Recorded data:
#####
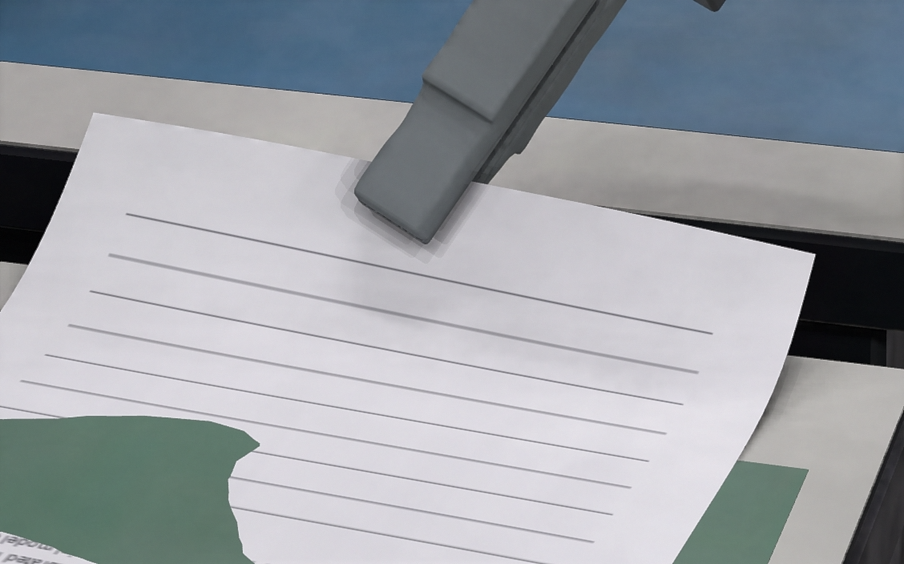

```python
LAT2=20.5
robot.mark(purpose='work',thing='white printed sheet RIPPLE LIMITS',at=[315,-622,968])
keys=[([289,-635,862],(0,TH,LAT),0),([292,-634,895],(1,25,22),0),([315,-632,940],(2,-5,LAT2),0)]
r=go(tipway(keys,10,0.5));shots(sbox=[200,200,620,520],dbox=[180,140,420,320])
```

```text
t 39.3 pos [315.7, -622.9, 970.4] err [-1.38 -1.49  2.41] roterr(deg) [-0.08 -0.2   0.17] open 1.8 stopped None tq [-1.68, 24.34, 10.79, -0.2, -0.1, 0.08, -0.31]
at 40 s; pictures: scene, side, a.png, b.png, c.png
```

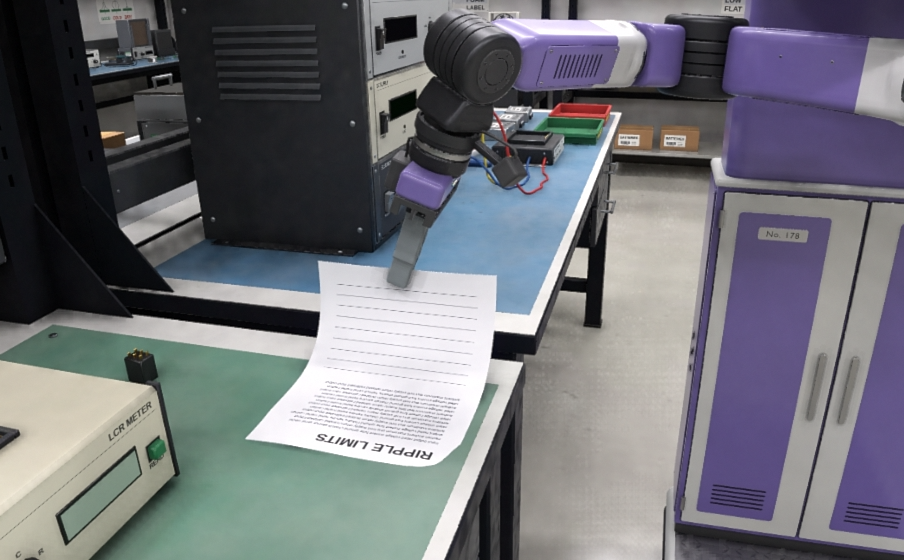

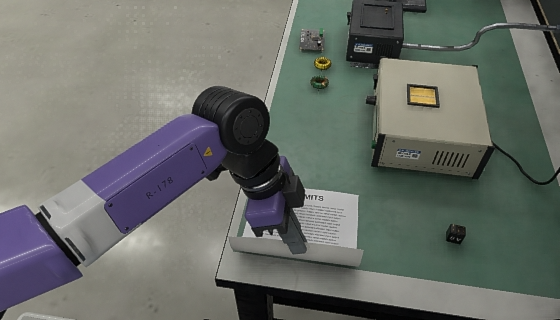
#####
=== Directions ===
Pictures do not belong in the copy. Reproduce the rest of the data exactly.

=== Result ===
```python
LAT2=20.5
robot.mark(purpose='work',thing='white printed sheet RIPPLE LIMITS',at=[315,-622,968])
keys=[([289,-635,862],(0,TH,LAT),0),([292,-634,895],(1,25,22),0),([315,-632,940],(2,-5,LAT2),0)]
r=go(tipway(keys,10,0.5));shots(sbox=[200,200,620,520],dbox=[180,140,420,320])
```

```text
t 39.3 pos [315.7, -622.9, 970.4] err [-1.38 -1.49  2.41] roterr(deg) [-0.08 -0.2   0.17] open 1.8 stopped None tq [-1.68, 24.34, 10.79, -0.2, -0.1, 0.08, -0.31]
at 40 s; pictures: scene, side, a.png, b.png, c.png
```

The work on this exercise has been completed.